Rooted in the eclectic and collective world of his live shows, Carlisle's third album, Critterland takes up where his sophomore album, Peculiar, Missouri left off, transforming Peculiar's big tent into a Critterland menagerie and letting loose the weirdos he gathered together. The album is a wild romp through the backwaters of his mind and America, lingering in the odd corners of human nature to visit obscure oddballs, dark secrets, and complicated truths about the beauty and pain of life and love.
Produced by the GRAMMY Award-nominated Darrell Scott and to be released Jan. 26, 2024 by Signature Sounds, Critterland considers where we come from and where we are going. On the album, he takes on human suffering through stories about forbidden love, loss, generational trauma, addiction, and suicide, believing that by processing the traits and trauma we inherit, he can reach a deeper understanding of what it means to succeed and to exist.
"In many ways, the suffering that has gotten us here is going to control us. Our superstition and our prejudice is going to control us," Carlisle says. "But in another way, we're physiologically set up to be instantaneously expressive of all of those feelings. And what comes out in moments of collectivity, is not just singing, but what I'd hope is a national reckoning with these various different kinds of suffering."
Throughout Critterland runs Carlisle's unease with the tension between love and the reality of an often painful world. He's adamant that everyone should find and feel love, including queer love, love with no reproductive purpose, and love of ourselves; "I think at the heart of the record is the conflict between those two things, between doomed love and the possibility that that love creates," he says.
But for Carlisle, finding the possibilities that love creates is often tinged with profound sadness, and he describes Critterland as "more of a Sunday morning crier than a Saturday night banger." On "The Arrangements," he speaks as a son ruminating on the traits he's inherited from an imperfect father as he prepares for the man's funeral; in "Dry County Dust," he revels in the simple trappings of country life he loves intimately, like home-made jam and backyard chickens, all while considering the shackles of expectation; in "The Great Depression," a dust bowl ballad heavy with implications for our current era, Carlisle leans on the term's double meaning; with "I Want No Children," he unapologetically requests that his family name die with him; and in the album's final track, "The Money Grows on Trees," he crafts an outlaw tale into a seven-minute indictment of capitalism and greed.
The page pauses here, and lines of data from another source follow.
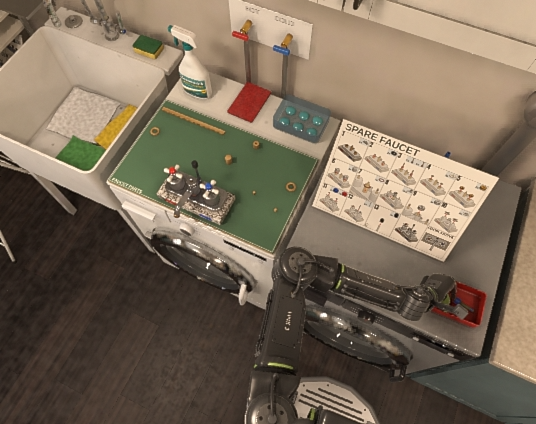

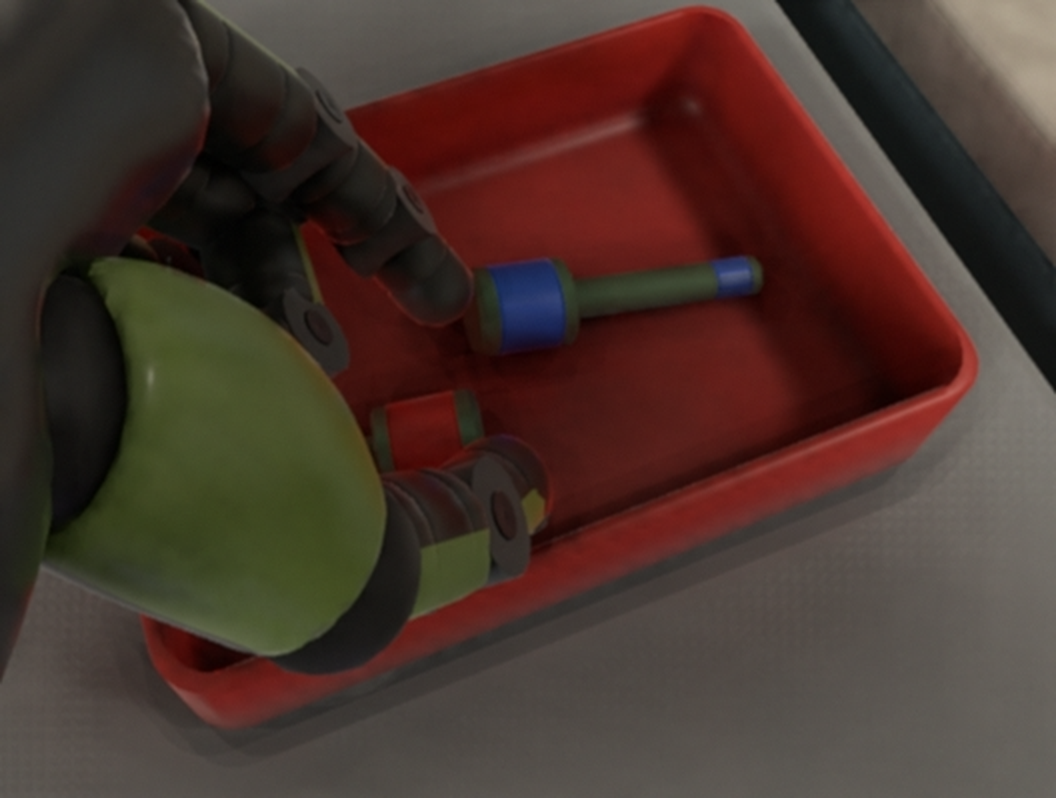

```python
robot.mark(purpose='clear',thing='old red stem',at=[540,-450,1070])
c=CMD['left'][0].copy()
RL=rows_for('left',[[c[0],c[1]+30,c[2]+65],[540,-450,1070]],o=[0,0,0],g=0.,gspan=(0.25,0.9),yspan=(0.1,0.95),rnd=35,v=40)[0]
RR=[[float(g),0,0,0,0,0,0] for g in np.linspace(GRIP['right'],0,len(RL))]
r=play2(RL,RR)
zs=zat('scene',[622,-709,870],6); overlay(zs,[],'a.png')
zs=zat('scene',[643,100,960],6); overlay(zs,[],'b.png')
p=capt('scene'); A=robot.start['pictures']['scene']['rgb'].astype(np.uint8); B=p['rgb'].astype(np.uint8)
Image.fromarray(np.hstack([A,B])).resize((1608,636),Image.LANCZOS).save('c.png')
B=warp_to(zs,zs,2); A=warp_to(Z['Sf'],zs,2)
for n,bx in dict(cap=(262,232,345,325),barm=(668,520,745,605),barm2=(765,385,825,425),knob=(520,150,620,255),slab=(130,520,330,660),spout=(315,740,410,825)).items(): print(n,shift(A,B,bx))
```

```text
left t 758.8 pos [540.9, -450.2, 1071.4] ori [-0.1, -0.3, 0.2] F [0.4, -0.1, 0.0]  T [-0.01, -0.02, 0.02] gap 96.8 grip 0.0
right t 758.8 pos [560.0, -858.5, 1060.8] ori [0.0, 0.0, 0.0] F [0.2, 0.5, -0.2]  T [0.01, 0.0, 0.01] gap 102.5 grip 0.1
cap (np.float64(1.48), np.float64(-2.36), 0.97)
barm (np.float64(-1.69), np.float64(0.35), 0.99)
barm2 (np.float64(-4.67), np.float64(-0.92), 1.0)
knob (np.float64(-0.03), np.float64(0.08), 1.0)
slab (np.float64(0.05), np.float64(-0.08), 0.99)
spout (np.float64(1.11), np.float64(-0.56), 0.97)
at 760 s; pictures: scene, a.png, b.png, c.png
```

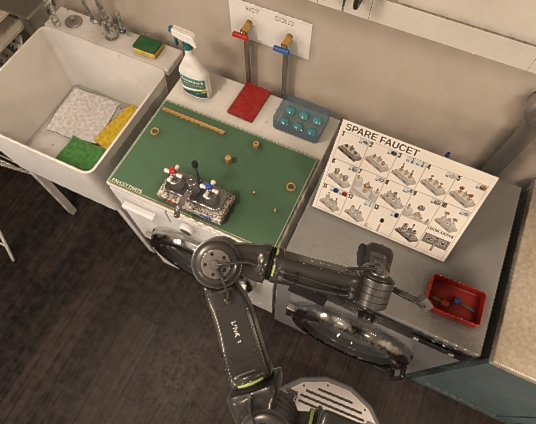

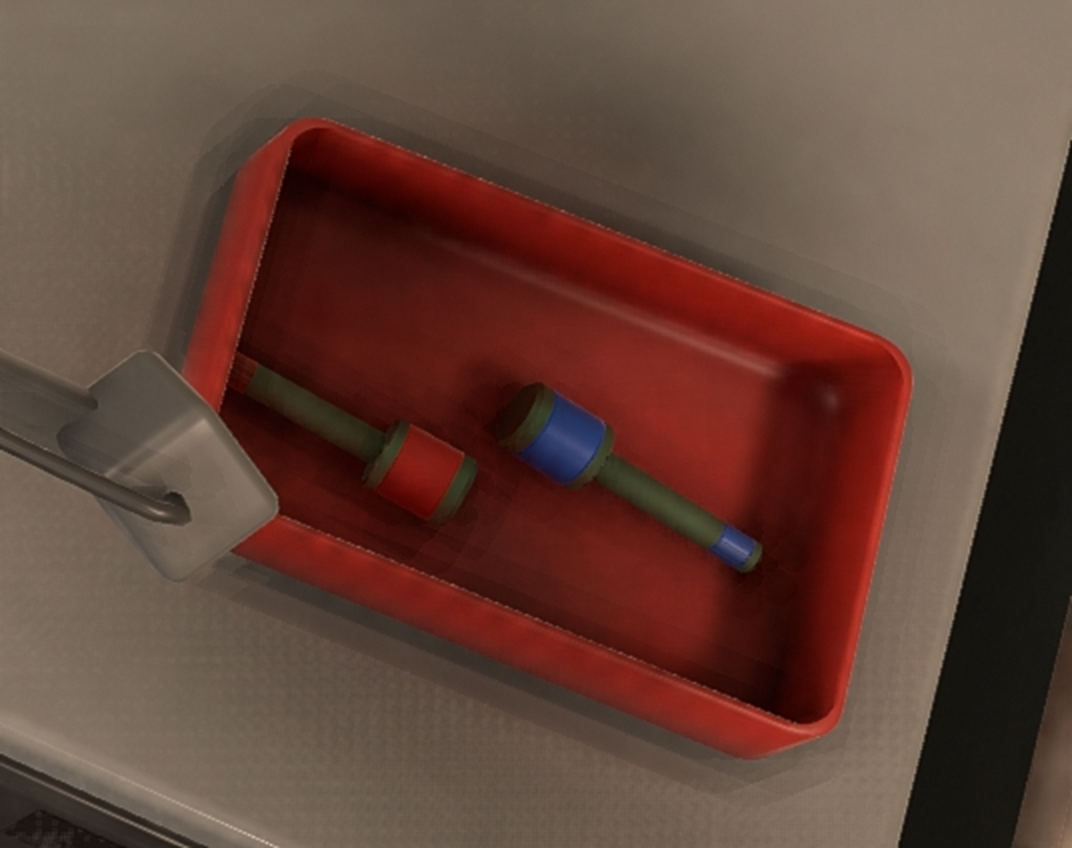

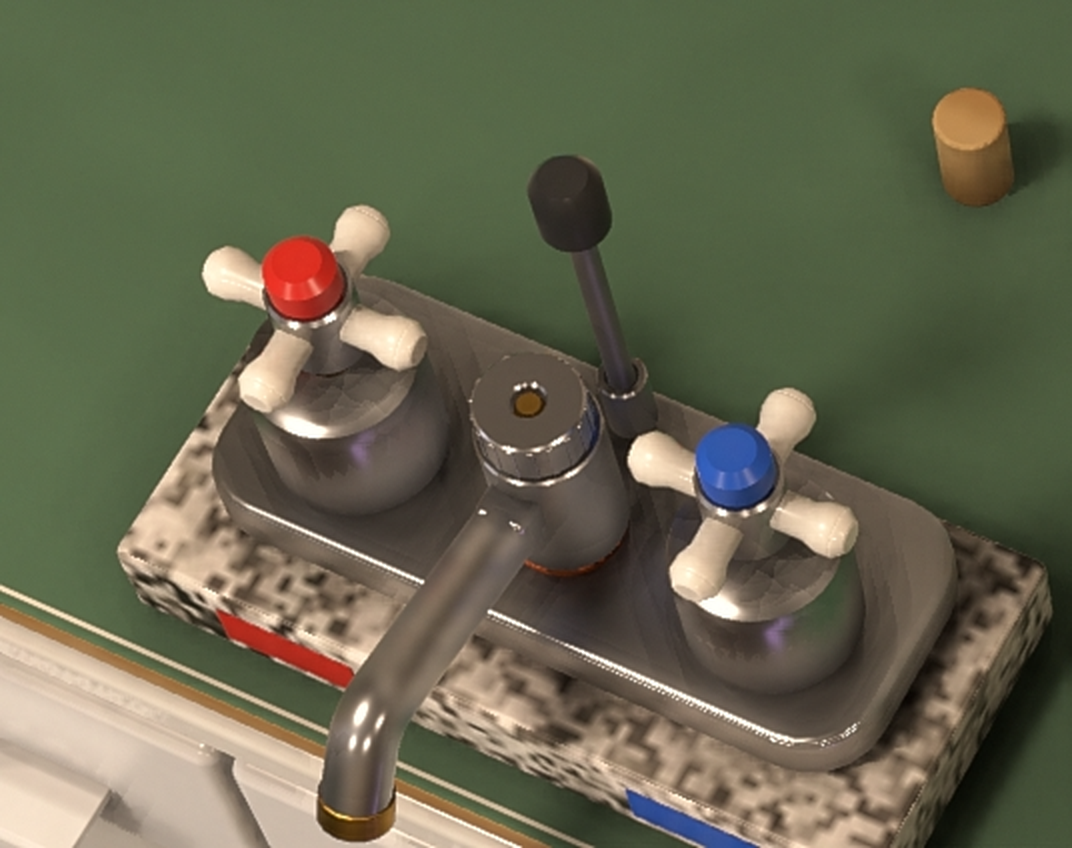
Blues isn’t just twelve bars and a hard luck story. On his debut record, Hard Times and a Woman, guitarist and songwriter Justin Golden showcases the full breadth of the genre and its downstream influences, everything from country blues to Americana, soul, indie roots and beyond. Golden was raised on the Virginia coast and is steeped in the distinctive, fingerpicked Piedmont blues of the central part of the state.